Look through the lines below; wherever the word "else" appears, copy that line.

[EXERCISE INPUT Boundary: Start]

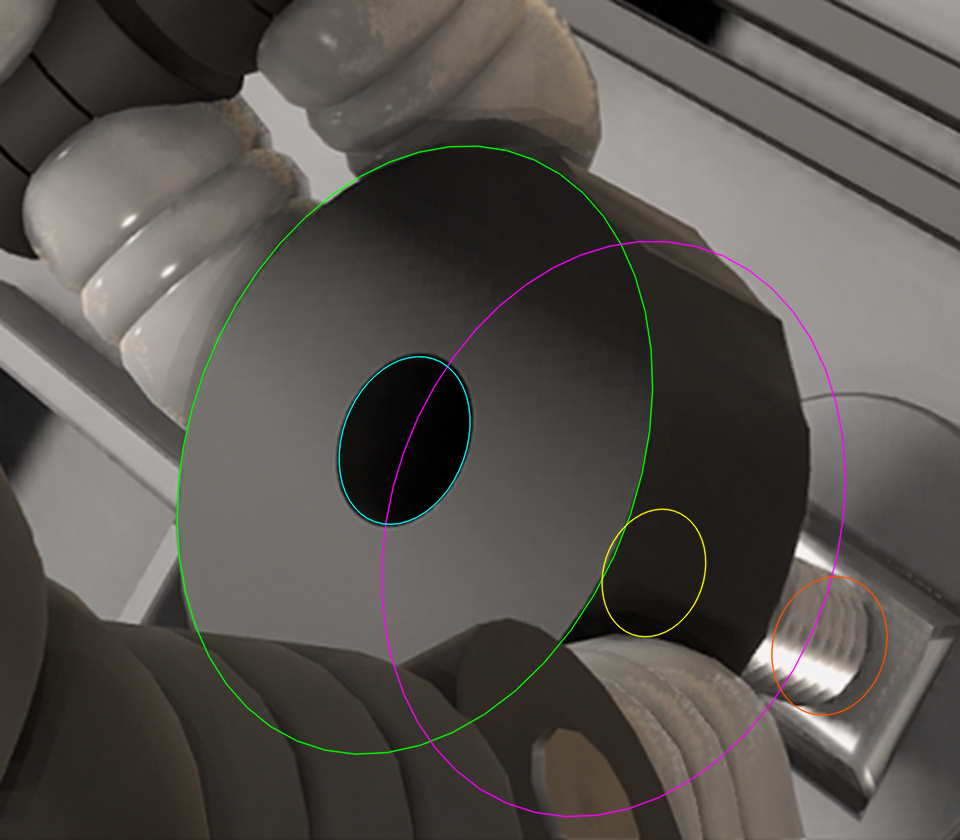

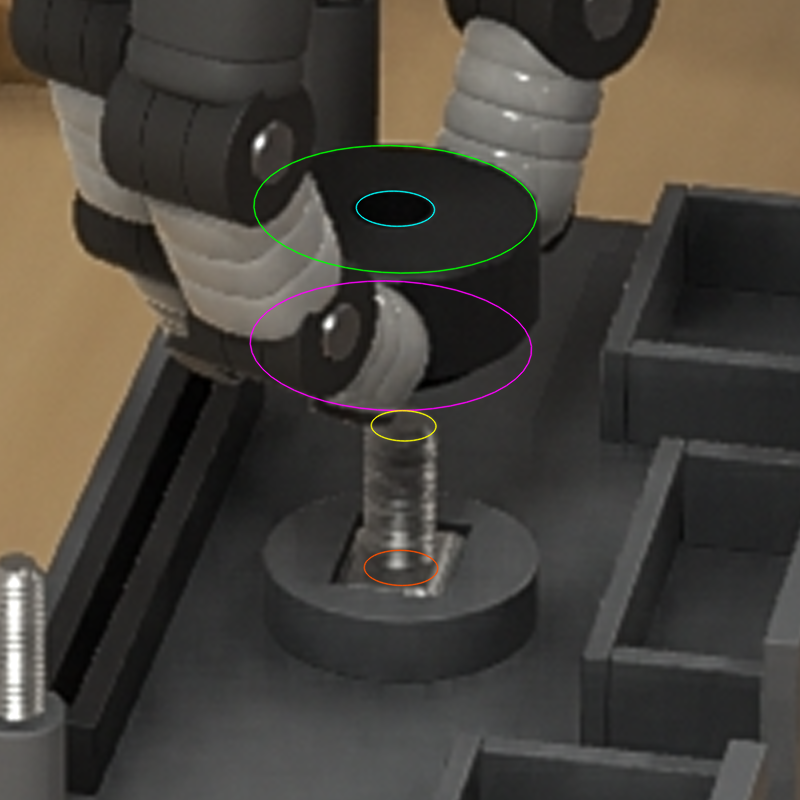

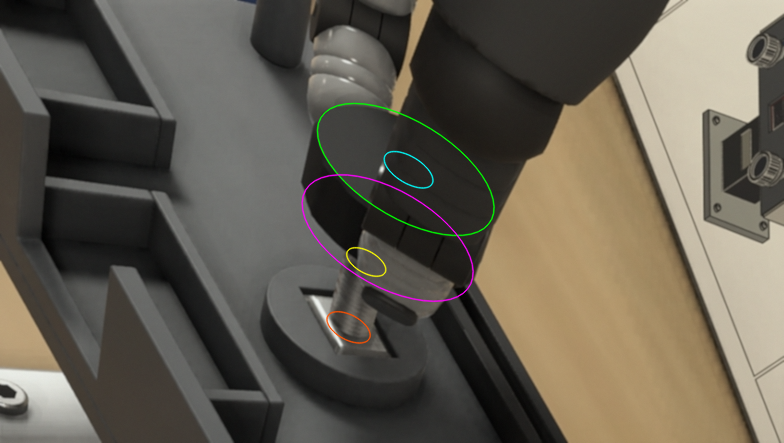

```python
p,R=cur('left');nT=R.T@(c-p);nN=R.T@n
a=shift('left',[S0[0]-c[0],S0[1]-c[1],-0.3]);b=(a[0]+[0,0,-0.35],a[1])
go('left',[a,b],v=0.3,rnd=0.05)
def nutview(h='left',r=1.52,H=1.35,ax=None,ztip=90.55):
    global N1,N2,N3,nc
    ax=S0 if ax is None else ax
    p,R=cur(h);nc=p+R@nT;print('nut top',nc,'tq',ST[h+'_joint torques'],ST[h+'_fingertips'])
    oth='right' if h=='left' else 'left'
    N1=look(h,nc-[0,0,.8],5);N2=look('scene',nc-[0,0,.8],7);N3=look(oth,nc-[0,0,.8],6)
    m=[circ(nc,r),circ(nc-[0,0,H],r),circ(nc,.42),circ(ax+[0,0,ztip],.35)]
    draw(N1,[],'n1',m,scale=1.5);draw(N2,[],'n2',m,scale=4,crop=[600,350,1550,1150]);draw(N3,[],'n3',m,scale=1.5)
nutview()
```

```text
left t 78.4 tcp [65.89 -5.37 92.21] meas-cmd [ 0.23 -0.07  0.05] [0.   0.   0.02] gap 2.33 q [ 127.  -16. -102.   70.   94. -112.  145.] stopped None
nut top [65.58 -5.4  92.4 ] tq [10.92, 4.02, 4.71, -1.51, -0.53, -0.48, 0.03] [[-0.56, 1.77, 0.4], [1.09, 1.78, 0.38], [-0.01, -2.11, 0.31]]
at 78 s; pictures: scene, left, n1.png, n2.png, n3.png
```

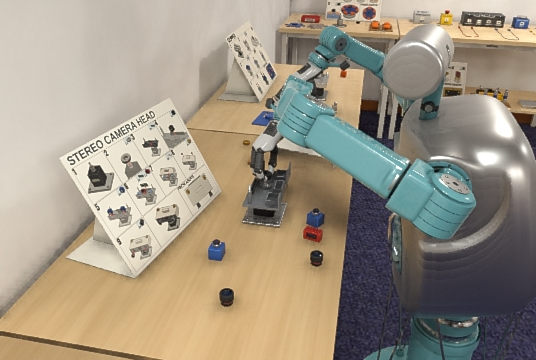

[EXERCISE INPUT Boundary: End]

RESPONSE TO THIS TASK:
    ax=S0 if ax is None else ax
    oth='right' if h=='left' else 'left'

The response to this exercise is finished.